Neurocirurgião do Instituto George Tavares, no RJ, adota técnicas avançadas e abordagem humanizada no atendimento

“Sempre me fascinou a revolução que a cirurgia de coluna passou nos últimos anos. Meu objetivo é trazer o que há de mais seguro, moderno e eficaz para os pacientes no Brasil”, afirma o neurocirurgião George Tavares, fundador do Instituto George Tavares, referência nacional em cirurgia endoscópica da coluna vertebral.

Desde jovem, a medicina esteve presente em sua vida, mas foi aos 17 anos, após a perda do avô para um AVC hemorrágico, que decidiu seguir essa vocação. “Acompanhei de perto o sofrimento de alguém que amava e isso despertou em mim a vontade de minimizar o impacto das doenças neurológicas na vida das pessoas”, relembra. Sua trajetória começou na Universidade Federal do Rio de Janeiro (UFRJ) e seguiu com residência médica no Hospital Federal da Lagoa, onde consolidou sua paixão pela neurocirurgia e, em especial, pelas cirurgias de coluna.

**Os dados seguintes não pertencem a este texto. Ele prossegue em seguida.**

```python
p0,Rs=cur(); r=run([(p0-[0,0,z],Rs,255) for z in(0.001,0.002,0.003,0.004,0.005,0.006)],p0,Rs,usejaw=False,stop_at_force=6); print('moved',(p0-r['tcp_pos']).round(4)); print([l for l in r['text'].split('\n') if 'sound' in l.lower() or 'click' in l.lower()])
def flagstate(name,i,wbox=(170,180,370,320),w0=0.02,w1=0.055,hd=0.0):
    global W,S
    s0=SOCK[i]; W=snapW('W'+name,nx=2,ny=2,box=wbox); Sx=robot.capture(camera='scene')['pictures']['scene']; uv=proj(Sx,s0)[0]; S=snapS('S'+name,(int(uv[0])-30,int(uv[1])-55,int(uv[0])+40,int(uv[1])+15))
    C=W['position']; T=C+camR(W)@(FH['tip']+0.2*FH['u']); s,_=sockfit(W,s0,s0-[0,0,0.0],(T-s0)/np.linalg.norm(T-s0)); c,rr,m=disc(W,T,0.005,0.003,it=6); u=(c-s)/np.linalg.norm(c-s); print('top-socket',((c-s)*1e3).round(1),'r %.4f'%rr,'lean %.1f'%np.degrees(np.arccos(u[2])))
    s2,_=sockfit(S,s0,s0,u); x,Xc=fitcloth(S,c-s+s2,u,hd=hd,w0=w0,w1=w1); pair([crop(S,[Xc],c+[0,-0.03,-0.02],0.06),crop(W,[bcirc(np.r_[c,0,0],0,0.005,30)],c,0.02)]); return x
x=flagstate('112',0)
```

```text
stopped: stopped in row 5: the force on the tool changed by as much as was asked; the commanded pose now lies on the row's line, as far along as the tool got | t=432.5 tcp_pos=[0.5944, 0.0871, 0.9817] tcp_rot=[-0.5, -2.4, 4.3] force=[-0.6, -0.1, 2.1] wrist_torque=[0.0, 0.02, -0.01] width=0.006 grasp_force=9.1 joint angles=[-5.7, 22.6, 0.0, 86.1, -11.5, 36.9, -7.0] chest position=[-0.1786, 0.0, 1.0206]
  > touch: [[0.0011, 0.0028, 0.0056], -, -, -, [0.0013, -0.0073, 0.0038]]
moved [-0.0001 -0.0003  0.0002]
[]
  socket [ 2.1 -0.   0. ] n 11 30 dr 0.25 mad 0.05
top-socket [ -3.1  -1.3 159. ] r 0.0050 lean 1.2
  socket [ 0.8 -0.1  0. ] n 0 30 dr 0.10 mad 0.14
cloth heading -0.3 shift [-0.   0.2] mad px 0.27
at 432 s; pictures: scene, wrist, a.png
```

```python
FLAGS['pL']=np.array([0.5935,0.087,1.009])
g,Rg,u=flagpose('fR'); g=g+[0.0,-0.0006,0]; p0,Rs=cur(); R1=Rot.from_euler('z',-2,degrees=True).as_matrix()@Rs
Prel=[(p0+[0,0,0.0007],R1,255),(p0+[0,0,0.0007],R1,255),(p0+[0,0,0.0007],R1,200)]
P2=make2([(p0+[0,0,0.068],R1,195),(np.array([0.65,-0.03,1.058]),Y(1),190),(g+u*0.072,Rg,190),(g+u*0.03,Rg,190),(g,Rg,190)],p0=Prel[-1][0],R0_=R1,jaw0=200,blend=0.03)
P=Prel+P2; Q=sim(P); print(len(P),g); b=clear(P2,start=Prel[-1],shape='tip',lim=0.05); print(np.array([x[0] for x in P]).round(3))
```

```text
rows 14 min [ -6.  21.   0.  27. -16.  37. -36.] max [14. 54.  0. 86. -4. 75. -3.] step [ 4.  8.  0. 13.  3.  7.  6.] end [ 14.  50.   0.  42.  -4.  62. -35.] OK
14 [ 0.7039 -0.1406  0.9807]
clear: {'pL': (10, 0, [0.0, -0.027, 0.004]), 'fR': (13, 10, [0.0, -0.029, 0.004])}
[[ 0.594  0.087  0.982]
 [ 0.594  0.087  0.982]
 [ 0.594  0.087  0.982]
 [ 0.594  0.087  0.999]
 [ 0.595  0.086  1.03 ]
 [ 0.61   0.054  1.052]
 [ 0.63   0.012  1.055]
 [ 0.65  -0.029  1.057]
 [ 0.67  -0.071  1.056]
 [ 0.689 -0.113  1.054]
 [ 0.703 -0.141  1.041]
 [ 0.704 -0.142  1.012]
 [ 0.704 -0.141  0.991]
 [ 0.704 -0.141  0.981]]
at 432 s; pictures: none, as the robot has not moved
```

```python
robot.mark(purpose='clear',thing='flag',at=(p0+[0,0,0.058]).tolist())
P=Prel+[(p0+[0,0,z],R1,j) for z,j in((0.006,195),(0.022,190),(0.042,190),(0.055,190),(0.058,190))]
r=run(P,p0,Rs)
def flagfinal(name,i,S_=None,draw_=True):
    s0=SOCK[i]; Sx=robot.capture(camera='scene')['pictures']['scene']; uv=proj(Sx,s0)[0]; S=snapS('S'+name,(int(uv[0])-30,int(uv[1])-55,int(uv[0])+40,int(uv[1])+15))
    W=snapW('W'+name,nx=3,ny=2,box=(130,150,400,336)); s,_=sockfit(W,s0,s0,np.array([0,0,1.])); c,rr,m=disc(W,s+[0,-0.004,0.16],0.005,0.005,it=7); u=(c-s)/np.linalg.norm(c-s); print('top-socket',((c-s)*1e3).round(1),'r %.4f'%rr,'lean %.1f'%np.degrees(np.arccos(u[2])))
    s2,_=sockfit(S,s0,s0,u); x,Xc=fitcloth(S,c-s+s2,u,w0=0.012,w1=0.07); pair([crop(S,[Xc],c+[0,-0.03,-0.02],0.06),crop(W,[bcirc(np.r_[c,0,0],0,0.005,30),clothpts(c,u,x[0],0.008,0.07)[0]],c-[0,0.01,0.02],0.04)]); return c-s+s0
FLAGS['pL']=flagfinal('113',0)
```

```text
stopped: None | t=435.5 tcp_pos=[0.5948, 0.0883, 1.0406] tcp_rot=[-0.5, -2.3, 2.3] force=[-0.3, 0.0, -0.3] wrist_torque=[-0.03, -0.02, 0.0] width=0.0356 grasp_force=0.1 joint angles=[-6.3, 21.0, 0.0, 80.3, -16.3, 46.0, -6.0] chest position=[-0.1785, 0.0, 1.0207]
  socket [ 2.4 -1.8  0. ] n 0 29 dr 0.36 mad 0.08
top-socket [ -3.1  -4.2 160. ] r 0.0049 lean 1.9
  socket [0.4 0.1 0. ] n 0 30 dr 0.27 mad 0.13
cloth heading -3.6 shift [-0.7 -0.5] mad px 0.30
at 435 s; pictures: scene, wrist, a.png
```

A formação internacional é um dos diferenciais de sua prática. Tavares aprimorou técnicas avançadas nos Estados Unidos, e participou de cursos e congressos internacionais, sempre com a meta de trazer para o Brasil tratamentos minimamente invasivos. “A medicina exige atualização constante. O que há de mais moderno no mundo precisa estar acessível aos pacientes brasileiros”, enfatiza.

Seu foco na cirurgia endoscópica da coluna vertebral reflete esse compromisso. “Essa técnica revolucionou os tratamentos, permitindo intervenções menos invasivas e uma recuperação muito mais ágil e confortável para os pacientes”, explica. No Instituto George Tavares, mais de 90% das cirurgias realizadas são minimamente invasivas, garantindo menos dor, menor tempo de internação e um retorno mais rápido às atividades diárias.

A humanização no atendimento é um pilar central de seu trabalho. “A cirurgia começa no momento em que é indicada. Desde a primeira consulta até o pós-operatório, minha equipe e eu garantimos um acompanhamento próximo, esclarecendo dúvidas e oferecendo suporte integral ao paciente”, conta. Ele mantém um canal direto de comunicação com os operados, disponibilizando seu contato pessoal para emergências e acompanhamento contínuo. “Não se trata apenas da doença, mas do impacto que ela tem na vida do paciente e de sua família”, complementa.

Mesmo com os avanços tecnológicos, o medo da cirurgia de coluna ainda é um dos maiores desafios enfrentados por seus pacientes. “Existe um receio histórico sobre os riscos desse tipo de procedimento. Meu trabalho é mostrar que, com as novas técnicas, esse cenário mudou completamente. Hoje, temos segurança, eficácia e resultados impressionantes”, explica.

A presença digital do médico também se tornou uma ferramenta de conscientização. Em suas redes sociais, compartilha informações sobre doenças da coluna, mitos sobre a cirurgia e os avanços na área. “A maioria das dúvidas gira em torno do pós-operatório. Mostro na prática que é possível ter uma recuperação tranquila e eficaz, sempre respeitando a individualidade de cada paciente”, pontua.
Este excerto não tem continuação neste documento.